Earlier this year Public Citizen posted a leaked document from a past TPP meeting on their website revealing that the pact will give multinational corporations radical new political powers in global trade, including the allotment of vast legal powers to multinational corporations over governments.
Today, Amnesty International called on the participating countries, which currently include the U.S., Australia, Brunei Darussalam, Chile, Malaysia, New Zealand, Peru, Singapore, and Vietnam, to ensure that any new rules adhere to core principles of transparency and uphold human rights.
However, such hopes have not been secured in they eyes of many rights groups around the world. Critics fear that the agreements will broadly strip rights from ordinary citizens in favor of global financial players to an unprecedented degree.
"The Trans-Pacific Partnership trade pact has the potential to affect nearly every aspect of our lives as Americans," said Allison Chin, President of the Sierra Club. "Alarmingly, however, is the opaque process in which the trade rules are being written. While hundreds of elite business executives have a hand in writing the rules that will affect American consumers, the public is largely left in the dark. This is a stealth affront to the principles of our democracy."
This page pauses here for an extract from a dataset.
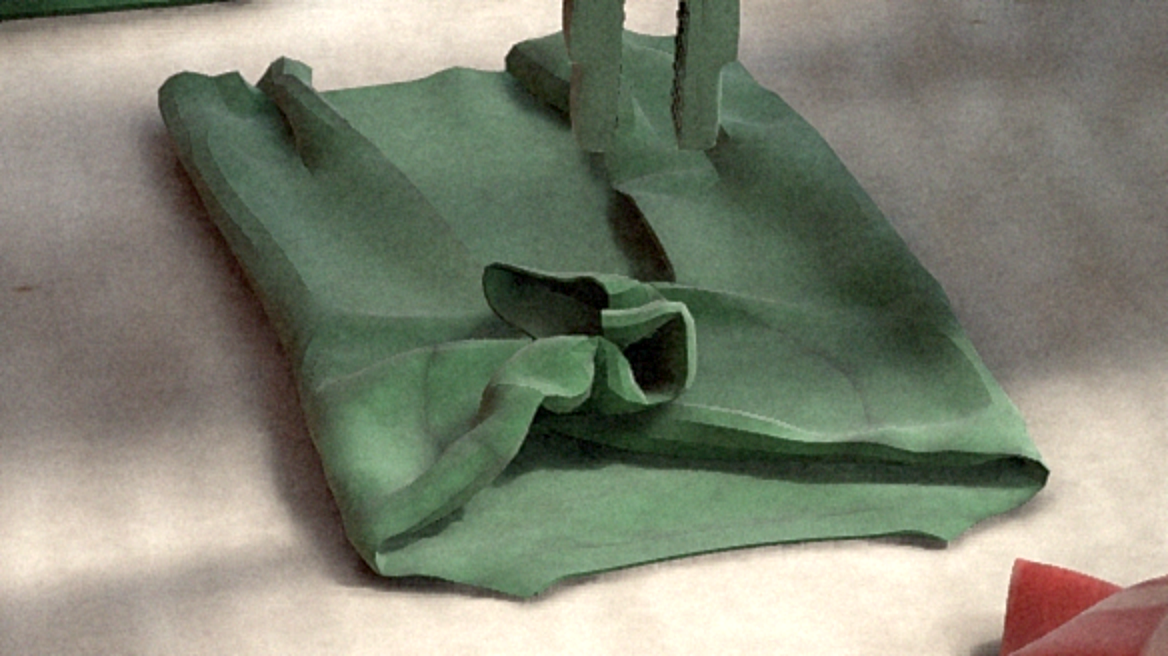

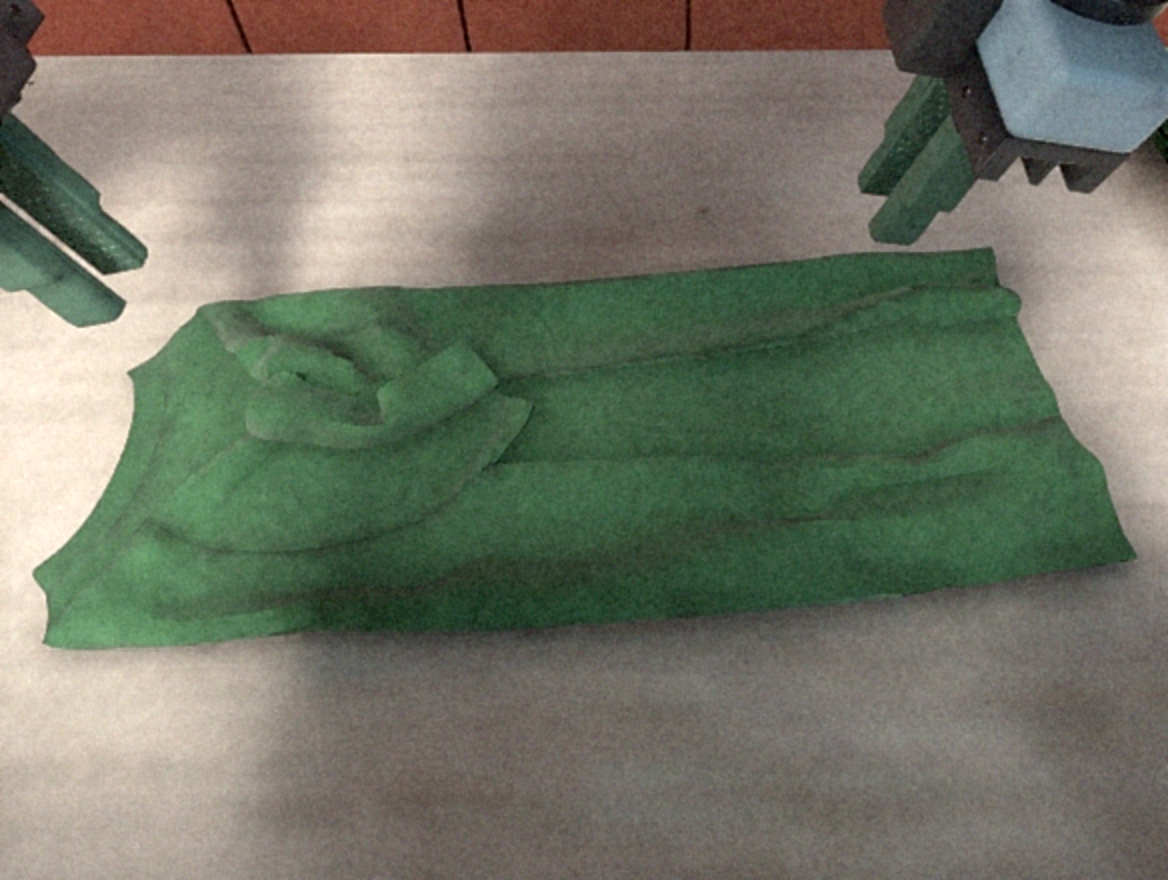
Additionally, leaked information suggests that the agreement could attempt to achieve some of the same objectives as the controversial and broadly protested Anti-Counterfeiting Agreement (ACTA) and includes rules that could hamper free speech on the Internet.
"No one has the right to trade away our hard-fought legal protections for free speech and the right to health, and much less to do it behind closed doors," said Suzanne Nossel, executive director for Amnesty International USA.
"It is time for TPP negotiators to show the public their cards and, more importantly, the draft text of the agreement."
"The TPP has been cleverly misbranded as a trade agreement (yawn) by its corporate boosters," Lori Wallach wrote for the Nation earlier this year. "Think of the TPP as a stealthy delivery mechanism for policies that could not survive public scrutiny. Indeed, only two of the twenty-six chapters of this corporate Trojan horse cover traditional trade matters. The rest embody the most florid dreams of the 1 percent--grandiose new rights and privileges for corporations and permanent constraints on government regulation. They include new investor safeguards to ease job offshoring and assert control over natural resources, and severely limit the regulation of financial services, land use, food safety, natural resources, energy, tobacco, healthcare and more."
The new round of meetings will take place over the next 10 days in a secluded resort in Leesburg, Virginia.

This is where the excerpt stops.